7. Agt., a frieze (Fig. [124]); Per., what looks like a detail of a different design yet one which also consists of parallel lines enclosing narrow tracts which run in different directions (Fig. [124a]). Even so much of distant resemblance would not occur anything like once in ten times by chance.

Miscellaneous Examples

February 23, 1929. The agent drew a steamboat with incorrectly designed stem paddle wheel (Fig. [77]). The percipient’s results are very interesting (Figs. [77a], [77b], [77c]). There is smoke, so labeled, by itself, then the smoke stack with smoke issuing from it, then the paddle wheel in the water, its paddles more correctly placed externally to the rim, then what may mean smoke containing cinders. The cut of the paddle wheel has left out the axle-end, very distinctly indicated in the original pencil drawing.

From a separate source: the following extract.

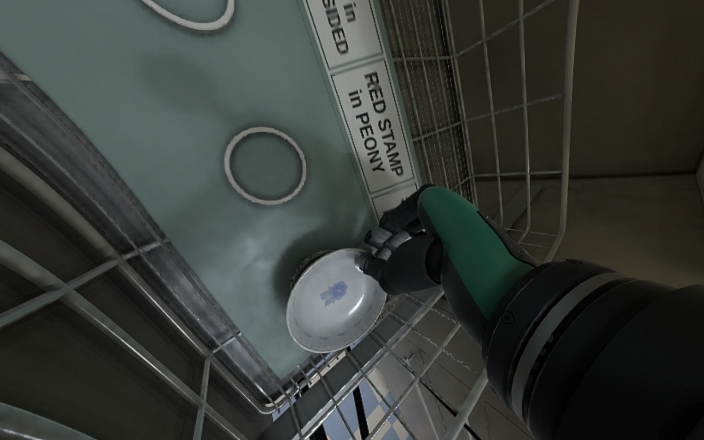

February 17, 1929. The agent drew an Alpine hat with a feather (Fig. [142]). Of the shapes drawn by the percipient (Fig. 142a) the one on the right may very possibly be related to the rim and the band of the hat, the top left one is very suggestive of the feather, and the bottom one, though called in the script a “chafing dish,” is very like the hat. All this suggests that the attention of the agent was directed first to one part, then to another and another of his drawing.

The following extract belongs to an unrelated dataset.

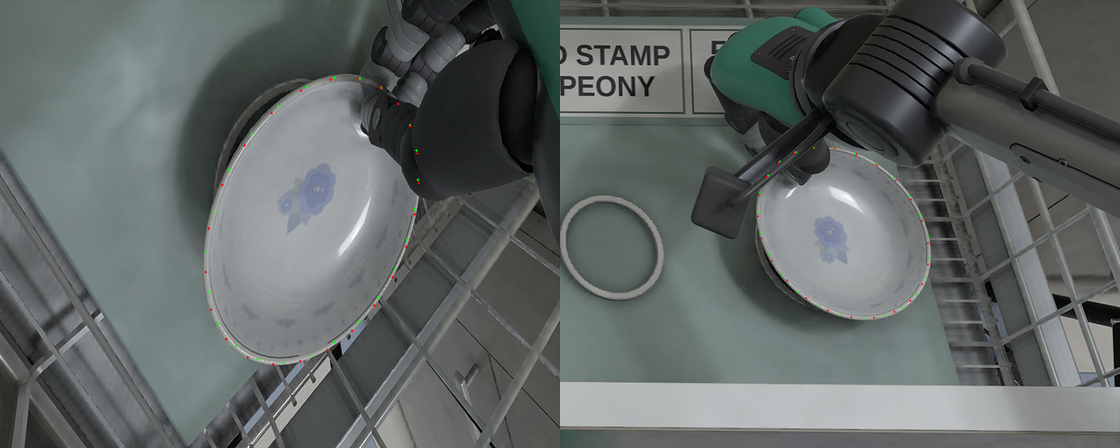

February 29, 1929. The agent drew a very intricate and unusual cross, one with eight arms, notched at the ends (see Figs. 7, 7a). The percipient also drew a circle of notched arms, but seven in number. One would suppose that when she began she had no idea where the drawing would end, or it would be more regular.

Through all the experiments of the period covered by the book Mental Radio, and enough more to make 300, there is no other agent drawing resembling this. And nowhere is there another percipient drawing like it. Granting that the percipient should make such a drawing once, which was by no means certain (nothing like it appears among the 564 Guess-drawings reported in this Bulletin), then the chance of its coinciding in place with the eight-armed cross of the agent would be 1 in 300.

February 17, 1929. The agent drew an open umbrella, with curved handle (Fig. [122]). The percipient wrote, “I feel that it is a snake crawling out of something—vivid feeling of snake, but it looks like a cat’s tail.” And in her drawing (Fig. [122a]) we have the curved umbrella handle, but it has sprouted a tongue and an eye; the ellipse of the umbrella rim is retained but it is a smaller one; otherwise the “something” is shaped wrongly.

We have cited instances where Mrs. Sinclair proved that she got an inkling of some drawing in a series before reaching it, by writing down at the moment her conviction. In Mental Radio our attention is called to a number of instances of seeming anticipations even where Mrs. Sinclair was not so conscious of them, or at least did not write down her expectation that some particular thing was coming. Here is an instance not mentioned in the book. The next agent’s drawing after the umbrella was a snake. Had it not been for the dawning consciousness of that snake, the umbrella handle might not have undergone metamorphosis.[[19]]

February ?, 1929. The agent made an American flag, with pole surmounted by a ball (Fig. [127]). The percipient failed to get the stars but she got the stripes and the pole, and the ball, which last has wandered from its place, although the neighborhood in which it should be is sensed (Fig. [127a]).